Pour la deuxième fois cette année, le plasticien réunionnais Lionel Lauret anime des ateliers de création de Boz au sein des Alliances françaises à Madagascar. Après Sainte-Marie, Tamatave et Antananarivo, il est à Manakara, une petite ville sur la côte Est.

« Est-ce que vous savez qui sont les Boz ? ». La question est simple mais elle n’a comme réponse que le regard interrogateur des 26 élèves présents. Ils ont entre 10 et 12 ans et ils comprennent à peine le français. La question est répétée par l’institutrice, en malgache cette fois. Toujours pas de réponse. « On les appelle Boz, car ils ont de beaux yeux ! », explique Lionel. Et c’est avec humour que l’artiste commence à raconter l’histoire de la tribu des Boz, ces petits êtres en bois exterminés par les hommes il y a plusieurs millions d’années. Aujourd’hui, les Boz veulent renouer avec les hommes et avoir une place parmi eux. En évoquant l’histoire des Boz, Lionel Lauret fait défiler leurs photos sur un écran géant. Les enfants sont assis en tailleur sur une grande natte disposée sur le sol. Ils sont manifestement, très impressionnés par l’écran géant et le vidéoprojecteur. A Manakara, petite ville de la côte Est, on n’a pas l’habitude d’une telle technologie. Sur l’écran, les photos montrent des Boz qui ont été mis en scène : l’un est en train de dormir, l’autre est en voyage en Chine, un autre encore se cache pour ne pas faire la vaisselle. L’artiste commente chaque photo avec humour. Les situations sont souvent amusantes ou même cocasses. « Et oui, les Boz font tout comme les hommes », conclut-il. Lors de cette projection, un véritable échange s’installe. Lionel Lauret utilisent des mots simples pour se faire comprendre. « Et là, que fait-il ? Aiza no mipetraka ny Boz (où habite le Boz) ?», demande-t-il en s’essayant à la langue malgache. Le dialogue se fait en français, en malgache, peu importe : les photos parlent aussi d’elles-mêmes. Au départ, les enfants sont un peu intimidés par ce Vazaha (étranger) et son petit personnage aux allures à la fois enfantines et contemporaines. Au fur et à mesure, l’humour et la sympathie de Lionel Lauret les gagnent et l’ambiance se détend. Pour ces élèves issus de milieux défavorisés le concept est aussi très surprenant. En effet, dans cet atelier, il s’agit de créer son propre Boz et de le mettre en scène dans son quartier. Ensuite on prend des photos et on organise une projection publique.

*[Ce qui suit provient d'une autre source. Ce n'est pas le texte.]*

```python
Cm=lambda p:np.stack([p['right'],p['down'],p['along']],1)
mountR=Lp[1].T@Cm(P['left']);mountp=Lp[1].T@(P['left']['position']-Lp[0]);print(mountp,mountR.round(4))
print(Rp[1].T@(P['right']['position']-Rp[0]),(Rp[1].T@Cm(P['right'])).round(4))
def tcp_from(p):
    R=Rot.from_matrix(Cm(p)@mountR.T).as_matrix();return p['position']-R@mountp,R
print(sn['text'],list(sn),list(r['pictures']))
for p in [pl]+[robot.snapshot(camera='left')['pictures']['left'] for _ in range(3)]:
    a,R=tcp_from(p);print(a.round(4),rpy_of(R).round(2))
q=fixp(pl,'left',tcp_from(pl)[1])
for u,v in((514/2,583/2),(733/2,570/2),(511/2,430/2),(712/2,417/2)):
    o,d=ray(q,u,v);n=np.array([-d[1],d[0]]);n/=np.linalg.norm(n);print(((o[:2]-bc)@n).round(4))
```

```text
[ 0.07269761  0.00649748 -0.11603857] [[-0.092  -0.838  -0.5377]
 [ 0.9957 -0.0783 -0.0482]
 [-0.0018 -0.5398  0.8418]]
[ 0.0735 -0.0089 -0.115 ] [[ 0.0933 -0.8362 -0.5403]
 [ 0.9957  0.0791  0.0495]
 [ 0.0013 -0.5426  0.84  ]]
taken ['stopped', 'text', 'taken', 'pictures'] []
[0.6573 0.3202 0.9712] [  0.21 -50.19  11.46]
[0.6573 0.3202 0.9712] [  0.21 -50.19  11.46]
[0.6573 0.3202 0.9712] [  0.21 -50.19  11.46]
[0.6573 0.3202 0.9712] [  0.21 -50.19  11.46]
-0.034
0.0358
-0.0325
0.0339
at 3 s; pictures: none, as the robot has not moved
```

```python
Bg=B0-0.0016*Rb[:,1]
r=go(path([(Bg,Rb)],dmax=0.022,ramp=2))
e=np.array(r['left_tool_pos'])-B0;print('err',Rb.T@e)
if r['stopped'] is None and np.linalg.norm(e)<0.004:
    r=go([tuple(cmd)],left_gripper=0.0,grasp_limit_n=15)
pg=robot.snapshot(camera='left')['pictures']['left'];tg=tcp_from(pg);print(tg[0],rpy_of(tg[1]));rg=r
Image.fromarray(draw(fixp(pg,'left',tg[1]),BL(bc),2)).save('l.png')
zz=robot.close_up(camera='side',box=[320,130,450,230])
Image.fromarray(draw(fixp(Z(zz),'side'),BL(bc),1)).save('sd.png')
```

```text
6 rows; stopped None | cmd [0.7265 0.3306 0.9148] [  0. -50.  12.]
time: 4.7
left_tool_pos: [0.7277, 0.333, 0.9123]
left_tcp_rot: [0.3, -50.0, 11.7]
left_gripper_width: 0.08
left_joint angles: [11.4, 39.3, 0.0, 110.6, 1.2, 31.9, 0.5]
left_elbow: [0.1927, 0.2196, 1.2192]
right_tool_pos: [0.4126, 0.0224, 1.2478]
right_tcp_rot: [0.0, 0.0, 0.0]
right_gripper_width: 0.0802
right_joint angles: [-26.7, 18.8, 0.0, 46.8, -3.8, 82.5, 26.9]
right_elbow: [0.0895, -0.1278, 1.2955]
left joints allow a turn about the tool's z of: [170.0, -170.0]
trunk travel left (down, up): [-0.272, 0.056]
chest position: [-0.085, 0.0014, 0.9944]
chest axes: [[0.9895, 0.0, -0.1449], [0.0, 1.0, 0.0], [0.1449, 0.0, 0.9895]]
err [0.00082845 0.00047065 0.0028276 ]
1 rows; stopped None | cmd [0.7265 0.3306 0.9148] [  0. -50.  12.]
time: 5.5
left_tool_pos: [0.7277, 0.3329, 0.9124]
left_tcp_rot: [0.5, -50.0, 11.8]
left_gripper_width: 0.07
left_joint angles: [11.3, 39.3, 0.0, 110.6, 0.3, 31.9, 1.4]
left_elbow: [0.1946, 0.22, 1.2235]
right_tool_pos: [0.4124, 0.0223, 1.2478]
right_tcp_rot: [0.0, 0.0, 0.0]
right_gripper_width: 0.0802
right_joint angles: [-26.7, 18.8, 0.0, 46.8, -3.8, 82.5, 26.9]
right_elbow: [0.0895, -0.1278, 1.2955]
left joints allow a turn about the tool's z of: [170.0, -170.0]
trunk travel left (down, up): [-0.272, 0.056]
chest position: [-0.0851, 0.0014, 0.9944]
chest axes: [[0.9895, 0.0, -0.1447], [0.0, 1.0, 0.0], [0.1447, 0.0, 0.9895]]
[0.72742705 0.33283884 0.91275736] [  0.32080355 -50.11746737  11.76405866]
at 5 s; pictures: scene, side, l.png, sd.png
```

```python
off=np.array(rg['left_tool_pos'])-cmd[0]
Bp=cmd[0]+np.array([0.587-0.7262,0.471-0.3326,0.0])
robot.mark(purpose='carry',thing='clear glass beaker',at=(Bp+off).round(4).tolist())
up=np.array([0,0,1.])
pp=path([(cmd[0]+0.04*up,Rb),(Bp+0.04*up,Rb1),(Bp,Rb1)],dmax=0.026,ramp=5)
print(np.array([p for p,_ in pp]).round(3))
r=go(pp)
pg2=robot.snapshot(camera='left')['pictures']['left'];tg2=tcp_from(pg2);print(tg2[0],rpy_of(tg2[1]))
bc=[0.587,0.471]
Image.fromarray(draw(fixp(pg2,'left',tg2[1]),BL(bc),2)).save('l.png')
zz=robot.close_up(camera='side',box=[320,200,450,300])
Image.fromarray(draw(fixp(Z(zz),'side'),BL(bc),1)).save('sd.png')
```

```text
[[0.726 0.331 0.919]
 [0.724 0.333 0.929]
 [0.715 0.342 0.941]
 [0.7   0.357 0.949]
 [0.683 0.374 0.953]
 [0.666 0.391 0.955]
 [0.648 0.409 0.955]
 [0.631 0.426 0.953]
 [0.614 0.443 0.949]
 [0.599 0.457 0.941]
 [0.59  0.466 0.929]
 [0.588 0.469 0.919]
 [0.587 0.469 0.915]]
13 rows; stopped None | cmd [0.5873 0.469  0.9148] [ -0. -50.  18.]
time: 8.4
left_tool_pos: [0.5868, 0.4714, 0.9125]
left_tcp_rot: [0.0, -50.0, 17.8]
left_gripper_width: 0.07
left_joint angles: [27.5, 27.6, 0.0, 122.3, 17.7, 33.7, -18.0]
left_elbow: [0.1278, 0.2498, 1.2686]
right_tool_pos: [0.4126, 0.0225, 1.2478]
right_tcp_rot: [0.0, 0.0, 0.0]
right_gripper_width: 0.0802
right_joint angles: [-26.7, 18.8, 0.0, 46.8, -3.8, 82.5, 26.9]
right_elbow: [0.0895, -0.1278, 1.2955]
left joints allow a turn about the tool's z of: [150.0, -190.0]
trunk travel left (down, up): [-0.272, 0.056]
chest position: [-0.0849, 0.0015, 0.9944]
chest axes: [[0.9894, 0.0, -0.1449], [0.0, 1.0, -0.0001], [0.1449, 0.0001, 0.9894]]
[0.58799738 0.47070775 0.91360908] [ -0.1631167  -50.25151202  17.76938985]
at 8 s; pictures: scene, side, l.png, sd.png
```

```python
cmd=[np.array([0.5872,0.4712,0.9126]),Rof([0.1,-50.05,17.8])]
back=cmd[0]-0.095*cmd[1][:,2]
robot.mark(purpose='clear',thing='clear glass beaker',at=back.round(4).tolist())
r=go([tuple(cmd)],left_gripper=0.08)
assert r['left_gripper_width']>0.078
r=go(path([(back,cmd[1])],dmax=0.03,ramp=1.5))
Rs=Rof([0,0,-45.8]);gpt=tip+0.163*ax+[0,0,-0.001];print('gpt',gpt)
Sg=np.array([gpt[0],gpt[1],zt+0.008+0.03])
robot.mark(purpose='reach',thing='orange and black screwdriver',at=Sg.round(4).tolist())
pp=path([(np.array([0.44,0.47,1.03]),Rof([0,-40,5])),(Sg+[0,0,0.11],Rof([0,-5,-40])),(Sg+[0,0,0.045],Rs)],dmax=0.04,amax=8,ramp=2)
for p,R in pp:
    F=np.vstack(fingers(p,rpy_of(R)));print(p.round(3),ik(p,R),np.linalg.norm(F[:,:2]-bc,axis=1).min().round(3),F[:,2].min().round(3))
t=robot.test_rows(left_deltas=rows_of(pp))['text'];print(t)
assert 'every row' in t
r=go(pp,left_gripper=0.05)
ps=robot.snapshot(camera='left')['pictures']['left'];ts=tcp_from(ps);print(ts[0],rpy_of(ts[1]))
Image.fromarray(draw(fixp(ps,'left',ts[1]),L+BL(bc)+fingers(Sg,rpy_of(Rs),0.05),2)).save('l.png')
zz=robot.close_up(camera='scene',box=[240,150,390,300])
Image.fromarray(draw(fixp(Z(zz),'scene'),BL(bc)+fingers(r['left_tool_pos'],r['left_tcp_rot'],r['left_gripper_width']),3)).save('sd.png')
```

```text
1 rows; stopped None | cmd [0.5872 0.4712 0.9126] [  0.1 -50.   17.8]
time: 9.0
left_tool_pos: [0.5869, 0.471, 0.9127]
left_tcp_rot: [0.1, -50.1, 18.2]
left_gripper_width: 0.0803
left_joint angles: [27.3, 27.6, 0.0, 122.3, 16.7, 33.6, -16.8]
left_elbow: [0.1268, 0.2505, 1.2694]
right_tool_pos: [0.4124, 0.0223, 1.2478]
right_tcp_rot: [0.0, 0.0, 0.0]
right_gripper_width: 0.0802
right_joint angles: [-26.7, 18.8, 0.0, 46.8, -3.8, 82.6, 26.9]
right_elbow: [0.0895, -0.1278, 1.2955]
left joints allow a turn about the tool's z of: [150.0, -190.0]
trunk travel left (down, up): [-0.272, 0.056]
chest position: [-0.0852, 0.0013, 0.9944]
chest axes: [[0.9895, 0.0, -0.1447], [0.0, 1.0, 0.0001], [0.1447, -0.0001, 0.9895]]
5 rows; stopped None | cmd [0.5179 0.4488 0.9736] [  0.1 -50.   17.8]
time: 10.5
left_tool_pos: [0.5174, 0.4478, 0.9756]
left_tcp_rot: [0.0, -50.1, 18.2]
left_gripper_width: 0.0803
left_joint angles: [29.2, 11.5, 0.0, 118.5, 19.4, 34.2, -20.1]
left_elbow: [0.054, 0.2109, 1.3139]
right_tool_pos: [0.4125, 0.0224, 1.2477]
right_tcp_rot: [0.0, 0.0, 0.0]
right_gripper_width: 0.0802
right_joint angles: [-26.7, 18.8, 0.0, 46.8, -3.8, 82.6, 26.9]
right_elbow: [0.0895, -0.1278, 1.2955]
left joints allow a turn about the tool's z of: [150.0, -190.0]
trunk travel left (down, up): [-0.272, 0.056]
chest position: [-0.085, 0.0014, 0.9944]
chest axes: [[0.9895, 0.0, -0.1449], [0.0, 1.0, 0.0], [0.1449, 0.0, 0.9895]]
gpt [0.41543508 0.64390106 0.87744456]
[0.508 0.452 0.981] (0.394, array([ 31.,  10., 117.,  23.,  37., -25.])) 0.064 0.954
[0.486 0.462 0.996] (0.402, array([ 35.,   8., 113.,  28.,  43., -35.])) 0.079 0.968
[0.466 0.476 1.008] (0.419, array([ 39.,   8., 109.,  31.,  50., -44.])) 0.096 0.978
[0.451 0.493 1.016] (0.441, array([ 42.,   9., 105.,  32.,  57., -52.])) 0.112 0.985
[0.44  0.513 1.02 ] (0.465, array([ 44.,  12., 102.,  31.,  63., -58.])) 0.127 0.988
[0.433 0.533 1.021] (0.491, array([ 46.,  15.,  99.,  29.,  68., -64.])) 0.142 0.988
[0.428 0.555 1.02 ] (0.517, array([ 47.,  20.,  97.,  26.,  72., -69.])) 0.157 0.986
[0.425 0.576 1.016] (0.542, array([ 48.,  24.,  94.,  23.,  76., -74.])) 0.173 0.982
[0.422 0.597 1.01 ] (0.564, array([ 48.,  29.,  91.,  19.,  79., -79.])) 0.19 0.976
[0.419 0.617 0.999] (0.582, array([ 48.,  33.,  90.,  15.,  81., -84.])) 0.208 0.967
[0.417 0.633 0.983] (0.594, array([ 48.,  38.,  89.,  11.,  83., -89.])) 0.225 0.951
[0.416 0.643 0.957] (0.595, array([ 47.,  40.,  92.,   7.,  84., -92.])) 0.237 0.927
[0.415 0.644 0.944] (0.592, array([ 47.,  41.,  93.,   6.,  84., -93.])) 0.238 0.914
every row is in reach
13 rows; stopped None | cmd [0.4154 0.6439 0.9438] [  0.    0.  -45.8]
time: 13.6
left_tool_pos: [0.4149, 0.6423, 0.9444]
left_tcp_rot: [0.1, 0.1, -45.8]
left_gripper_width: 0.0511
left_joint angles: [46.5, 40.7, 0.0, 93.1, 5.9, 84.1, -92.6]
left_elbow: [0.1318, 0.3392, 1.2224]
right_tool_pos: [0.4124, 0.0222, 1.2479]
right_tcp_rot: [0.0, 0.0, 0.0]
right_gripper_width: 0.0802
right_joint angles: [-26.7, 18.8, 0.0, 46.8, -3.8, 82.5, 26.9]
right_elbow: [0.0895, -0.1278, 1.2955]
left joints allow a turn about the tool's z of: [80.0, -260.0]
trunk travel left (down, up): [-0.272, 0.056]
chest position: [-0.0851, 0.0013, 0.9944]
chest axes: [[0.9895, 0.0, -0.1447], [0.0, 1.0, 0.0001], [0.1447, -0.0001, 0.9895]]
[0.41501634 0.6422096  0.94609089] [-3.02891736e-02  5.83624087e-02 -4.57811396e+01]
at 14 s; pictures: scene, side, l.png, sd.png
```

Certains enfants utilisent des feutres pour la première fois (photo Lionel Lauret)

CRÉER SON BOZ ET LE METTRE EN SCENE

L’atelier se poursuit. Pour l’heure, l’objectif est de dessiner son propre Boz et de lui donner un nom. Auparavant, Lionel Lauret a esquissé les contours du Boz à la craie sur le tableau. « Un Boz a de grands yeux, et un grand cœur, un fo lehibe ! », décrit-il, toujours en franco-malgache. A l’origine en bois verni, les Boz sont réalisés ici sur du carton et colorés avec des feutres. A Madagascar, c’est avec les moyens du bord et pour les enfants, c’est comme un jeu. Du haut de ses 11 ans, Jita exhibe fièrement son Boz, il s’appelle Soa : « jamais on ne fait ça à l’école ! ». Edmond a 12 ans, il serre un feutre bleu entre ses doigts, il a les yeux brillants : « je n’ai jamais vraiment dessiné de ma vie et puis c’est la première fois que j‘utilise des feutres ! », déclare-t-il.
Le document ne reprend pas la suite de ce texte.